Last week Bill Ivey won the prestigious NAMM “Music for Life” award, the association’s highest honor. Ivey, part of the Obama/Biden transition team, former head of the NEA, of Vanderbilt University’s Curb Center for Art, Enterprise and Public Policy, and of the Country Music Foundation defies almost all stereotypes of a high-ranking arts administrator.
A folklorist and ethnomusicologist by training, Ivey’s background is in popular and vernacular art, not the classical European high art tradition. He sees quilting, the blues, and gospel as expressions of cultural heritage as important when conceiving of American art as painting, symphonies, and the opera. When asked about this egalitarian definition of art
in an interview with Charlie Rose, Ivey laughed and said “Being a folklorist is both a scholarly pursuit and something of an emotional commitment.”
Ivey is nothing if not committed to the ideal that in order to honor the many different cultures that make up the American landscape the artistic traditions associated with each of those traditions. Listening to him describe the role of art in culture, the lines between highbrow and lowbrow all but disappear.
Also surprising is Ivey’s portrayal of art in today’s economically beleagured landscape as a viable industry. He has made the case that adding arts funding to the economic stimulus plan is not a luxurious frivolity, but necessary for combating the growing unemployment amongst the nation’s 2 million working artists. He bristles at the suggestion “That an arts worker is not a real worker, and that a carpenter who pounds nails framing a set for an opera company is a less real carpenter than one who pounds nails framing a house.” Ivey points to the music and film industries as a prime example of arts that are significantly profitable industries. Much like FDR’s Works Progress Administration did during the Great Depression, Ivey want to make it a priority to put artists back to work.
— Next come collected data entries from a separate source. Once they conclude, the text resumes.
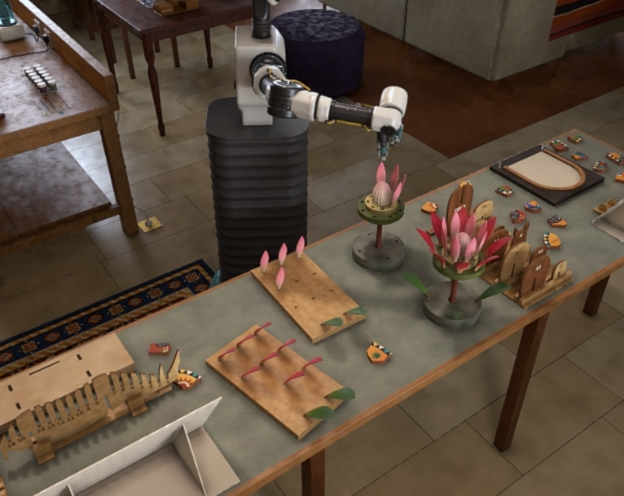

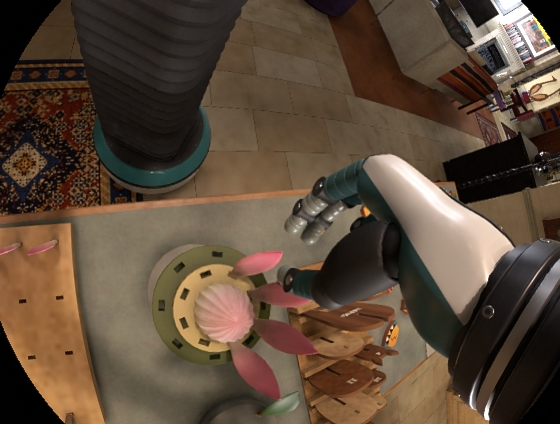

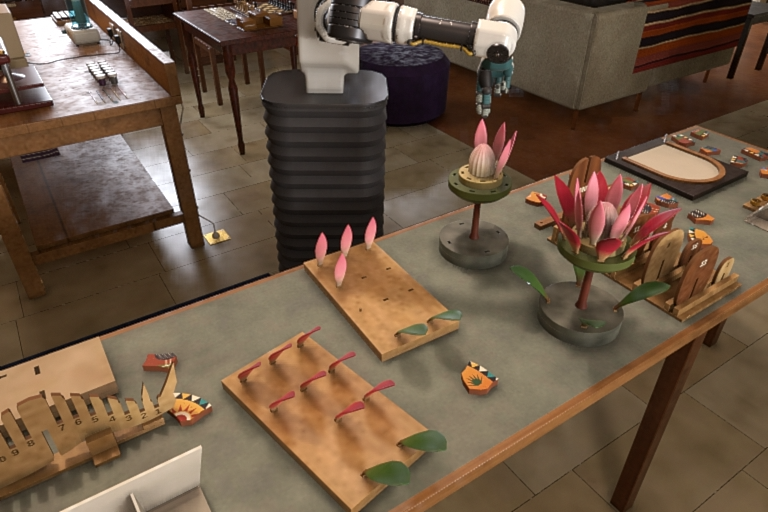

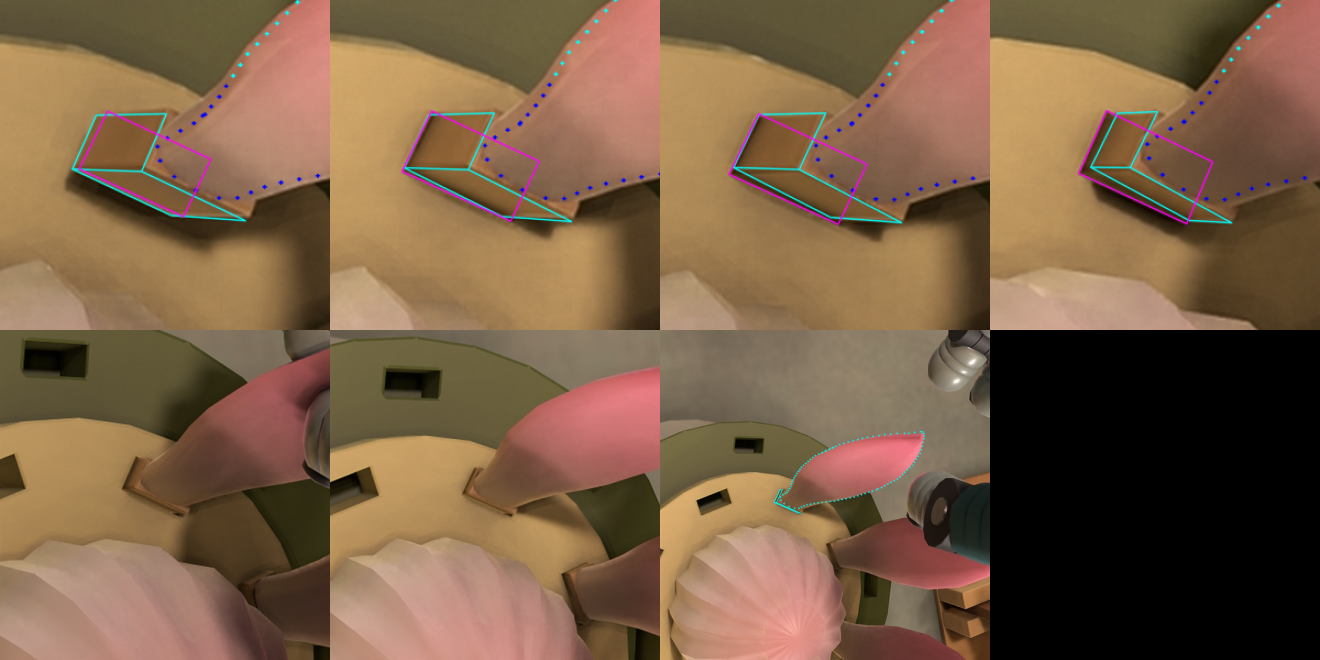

But Ivey’s concept of arts is not wholly in terms of profitability. He sights the theater as a prime example of a field well balanced between a self-sustaining economic models, like Broadway, and a non-profit models, community theaters for example, that focus on fostering a thoughtful cultural heritage. The art that is profitable is not always that which pushes the envelope or preserves cultural values. But preservation and experimentation need not be exclusive of profitability. Miami’s expansive art fair, Art Basel, is a prime example of the meeting between cutting edge art and lucrative investments.
Ivey advocates the role of government in arts need to expand past being narrowly concerned with keeping up funding in the public, non-profit sector, to overseeing issues that seriously impact for profit art industries. Tax law, copyright law, media ownership deregulation, and the value of cultural diplomacy art at the top of his list of topics that need be addressed by the national government, if it is to play a vital role in culture.
Perhaps it is not an overstatement to say that Ivey is exactly the national administrator and advocate American culture needs right now; pragmatic, inclusive, incisive, and diplomatic.